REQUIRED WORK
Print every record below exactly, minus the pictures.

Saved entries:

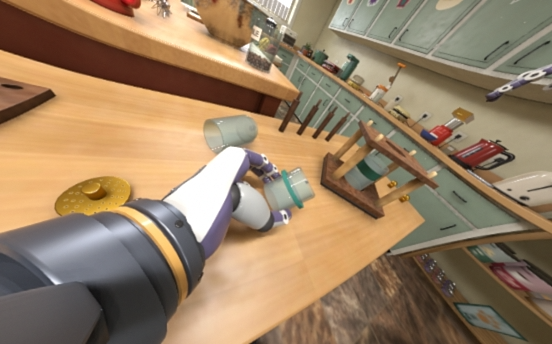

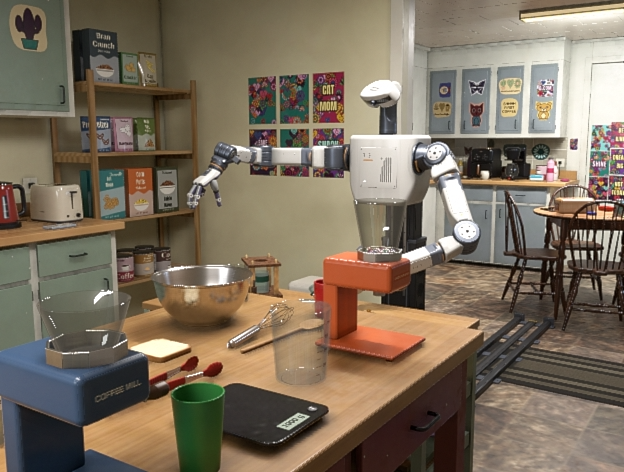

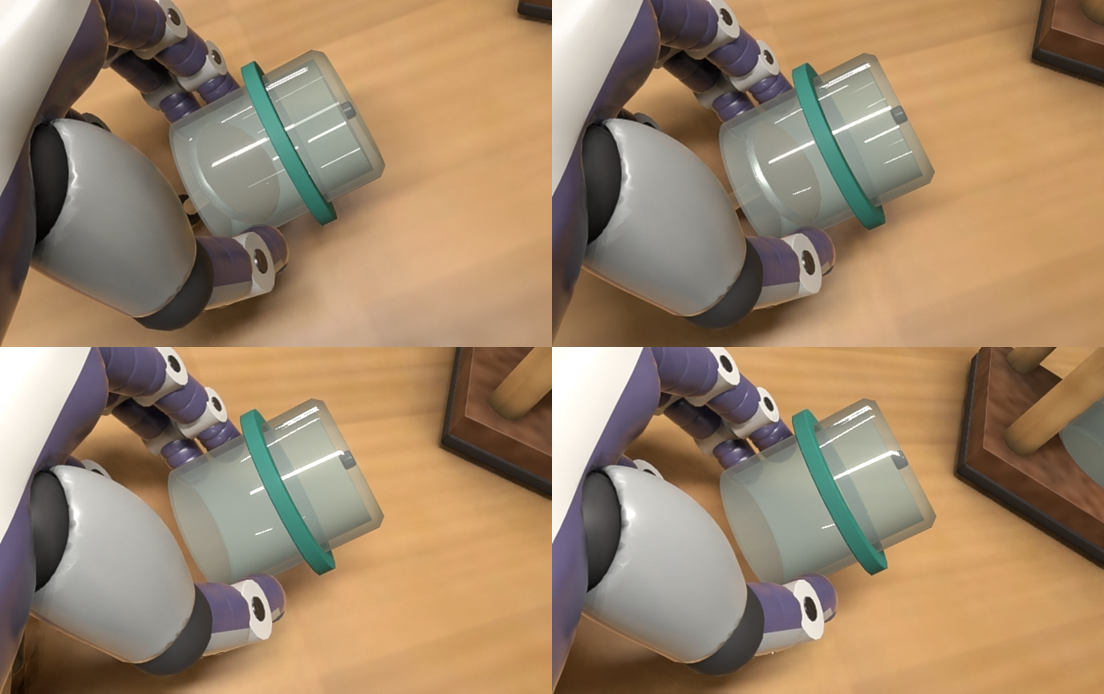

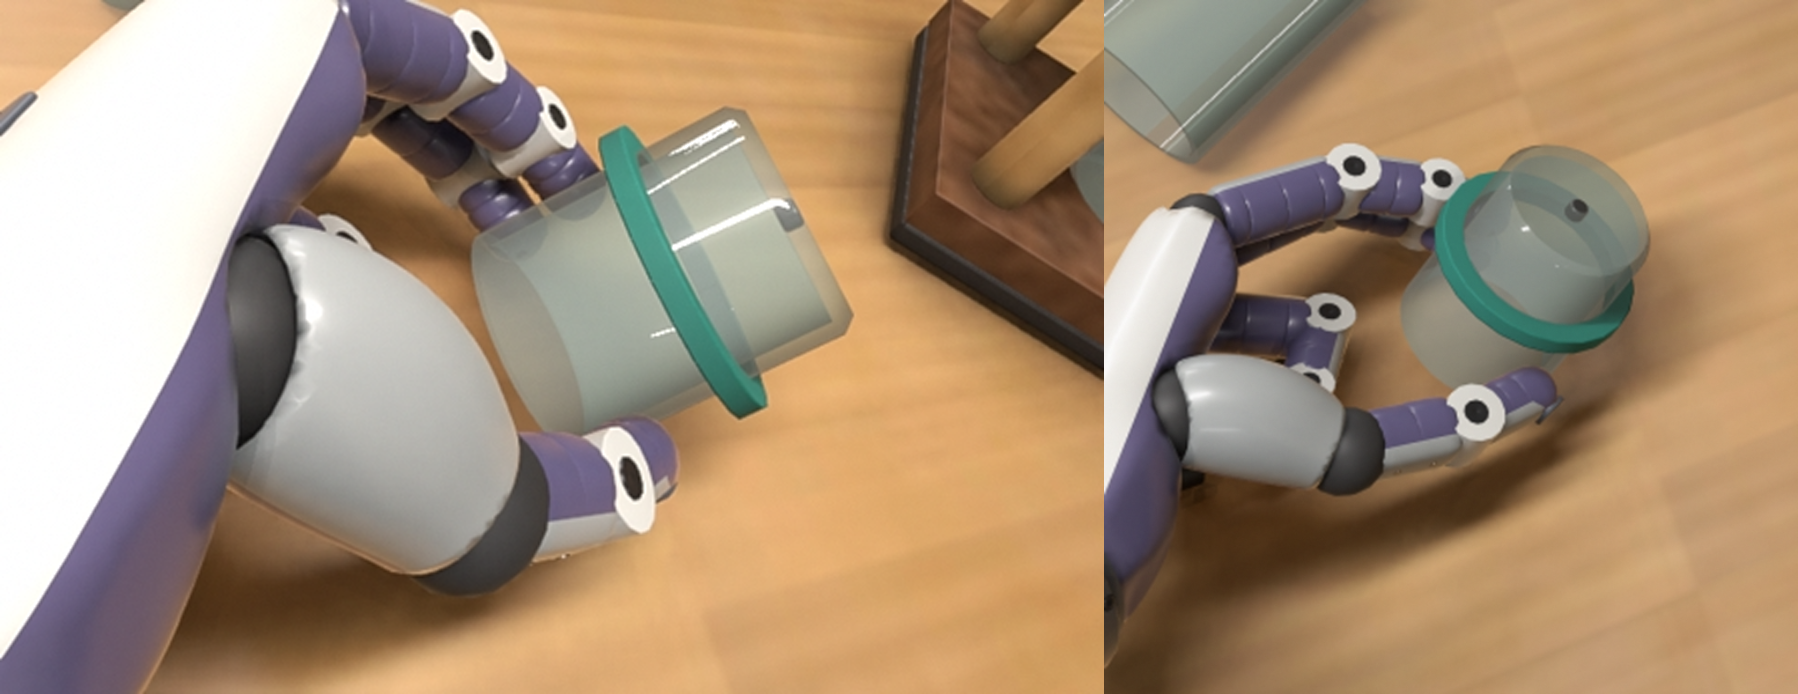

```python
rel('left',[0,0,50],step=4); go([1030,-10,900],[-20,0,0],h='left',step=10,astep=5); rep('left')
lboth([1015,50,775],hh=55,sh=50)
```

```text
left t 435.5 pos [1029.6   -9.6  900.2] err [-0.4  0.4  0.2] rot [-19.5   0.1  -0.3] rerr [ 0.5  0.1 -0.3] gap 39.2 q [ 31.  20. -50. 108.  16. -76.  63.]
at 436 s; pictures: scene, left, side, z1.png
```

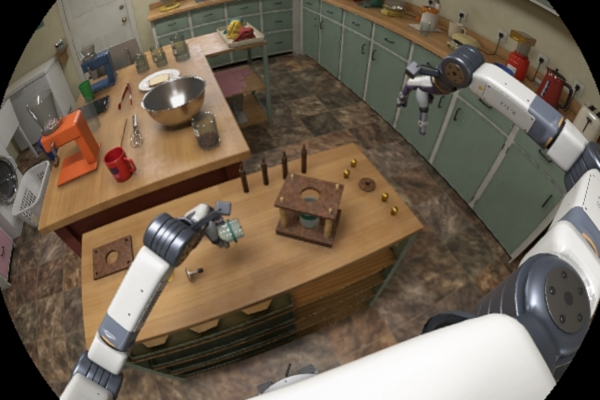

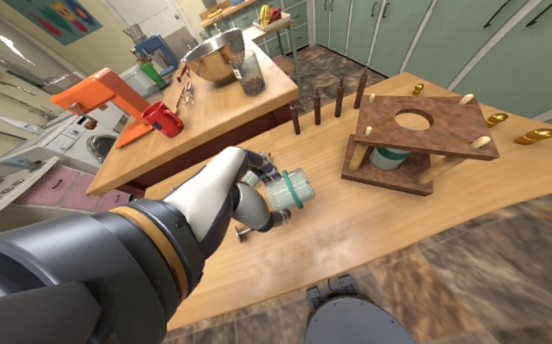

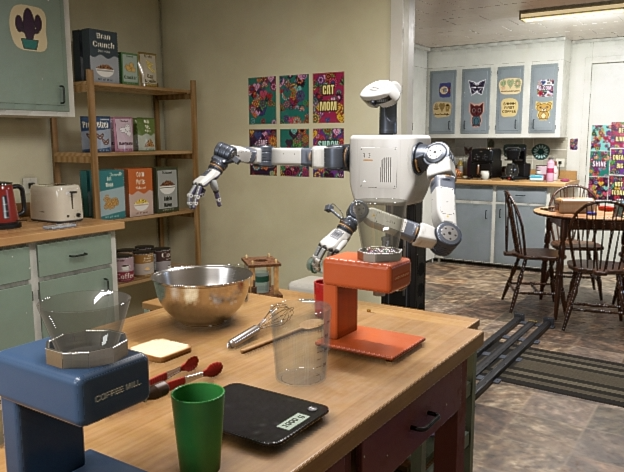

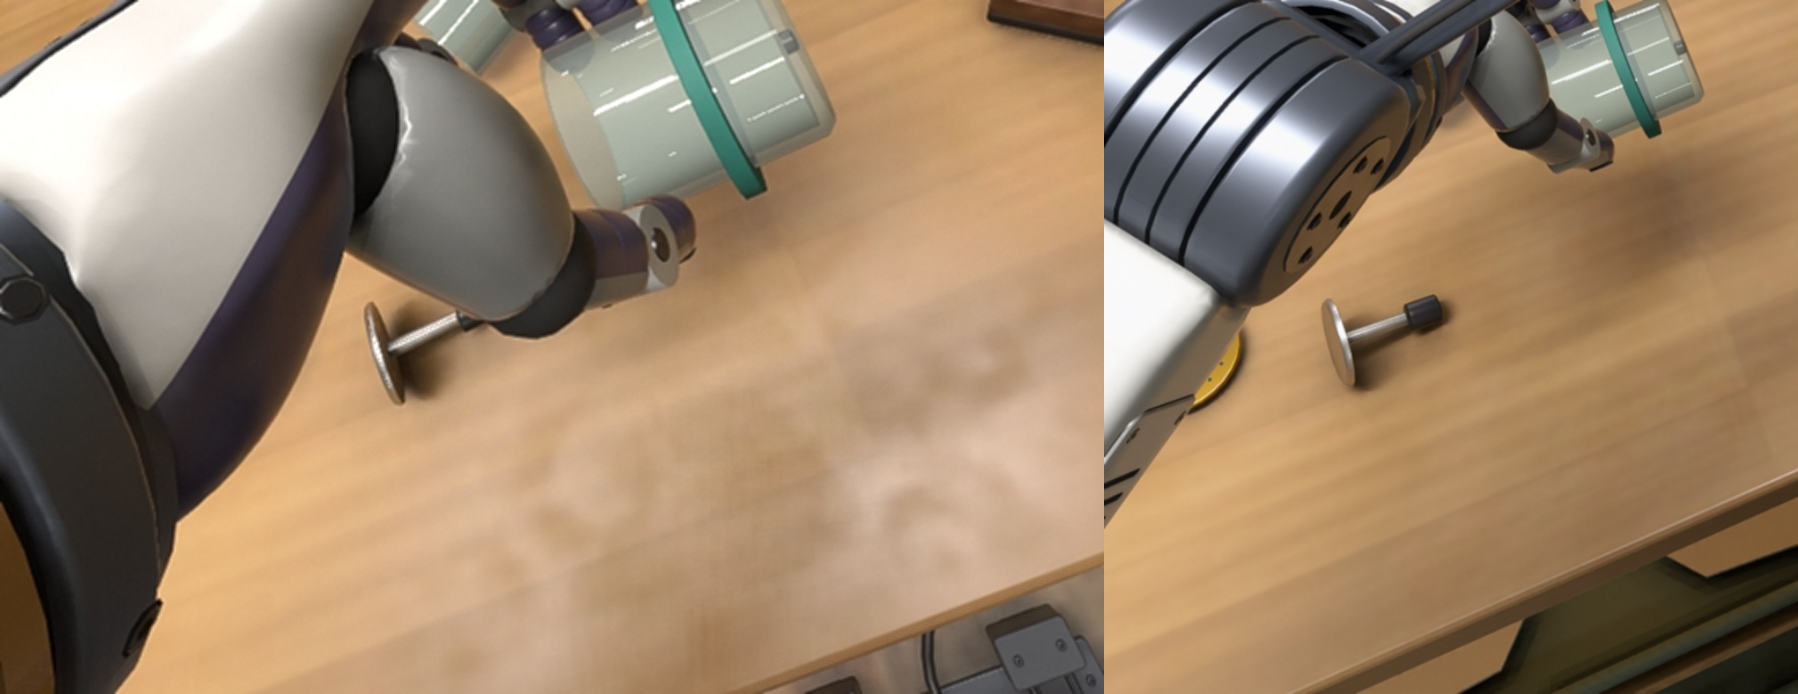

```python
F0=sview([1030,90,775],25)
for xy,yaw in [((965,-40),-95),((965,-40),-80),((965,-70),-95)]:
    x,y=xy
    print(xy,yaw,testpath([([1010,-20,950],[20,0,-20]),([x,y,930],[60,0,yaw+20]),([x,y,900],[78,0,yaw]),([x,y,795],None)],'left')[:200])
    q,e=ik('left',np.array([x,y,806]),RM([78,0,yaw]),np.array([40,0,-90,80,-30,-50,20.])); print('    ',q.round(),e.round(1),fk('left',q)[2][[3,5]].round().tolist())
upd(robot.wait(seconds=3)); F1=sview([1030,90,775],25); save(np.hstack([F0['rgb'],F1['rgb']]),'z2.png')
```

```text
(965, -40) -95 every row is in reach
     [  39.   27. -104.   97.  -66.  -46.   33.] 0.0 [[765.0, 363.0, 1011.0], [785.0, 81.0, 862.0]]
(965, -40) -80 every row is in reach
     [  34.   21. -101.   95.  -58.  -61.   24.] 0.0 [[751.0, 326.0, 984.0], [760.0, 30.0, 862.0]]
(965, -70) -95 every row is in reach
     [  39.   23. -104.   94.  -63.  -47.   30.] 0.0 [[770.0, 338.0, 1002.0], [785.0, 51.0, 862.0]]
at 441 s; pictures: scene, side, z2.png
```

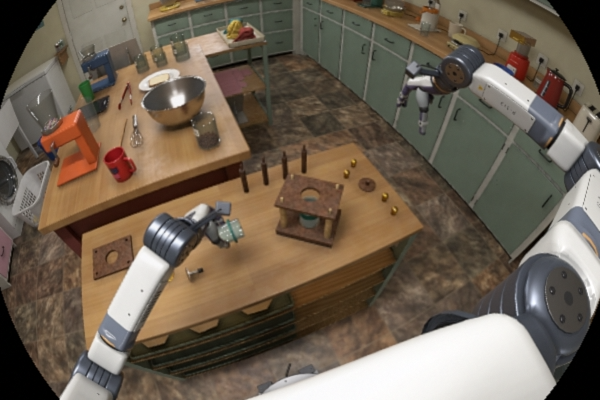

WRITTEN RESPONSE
```python
rel('left',[0,0,50],step=4); go([1030,-10,900],[-20,0,0],h='left',step=10,astep=5); rep('left')
lboth([1015,50,775],hh=55,sh=50)
```

```text
left t 435.5 pos [1029.6   -9.6  900.2] err [-0.4  0.4  0.2] rot [-19.5   0.1  -0.3] rerr [ 0.5  0.1 -0.3] gap 39.2 q [ 31.  20. -50. 108.  16. -76.  63.]
at 436 s; pictures: scene, left, side, z1.png
```





```python
F0=sview([1030,90,775],25)
for xy,yaw in [((965,-40),-95),((965,-40),-80),((965,-70),-95)]:
    x,y=xy
    print(xy,yaw,testpath([([1010,-20,950],[20,0,-20]),([x,y,930],[60,0,yaw+20]),([x,y,900],[78,0,yaw]),([x,y,795],None)],'left')[:200])
    q,e=ik('left',np.array([x,y,806]),RM([78,0,yaw]),np.array([40,0,-90,80,-30,-50,20.])); print('    ',q.round(),e.round(1),fk('left',q)[2][[3,5]].round().tolist())
upd(robot.wait(seconds=3)); F1=sview([1030,90,775],25); save(np.hstack([F0['rgb'],F1['rgb']]),'z2.png')
```

```text
(965, -40) -95 every row is in reach
     [  39.   27. -104.   97.  -66.  -46.   33.] 0.0 [[765.0, 363.0, 1011.0], [785.0, 81.0, 862.0]]
(965, -40) -80 every row is in reach
     [  34.   21. -101.   95.  -58.  -61.   24.] 0.0 [[751.0, 326.0, 984.0], [760.0, 30.0, 862.0]]
(965, -70) -95 every row is in reach
     [  39.   23. -104.   94.  -63.  -47.   30.] 0.0 [[770.0, 338.0, 1002.0], [785.0, 51.0, 862.0]]
at 441 s; pictures: scene, side, z2.png
```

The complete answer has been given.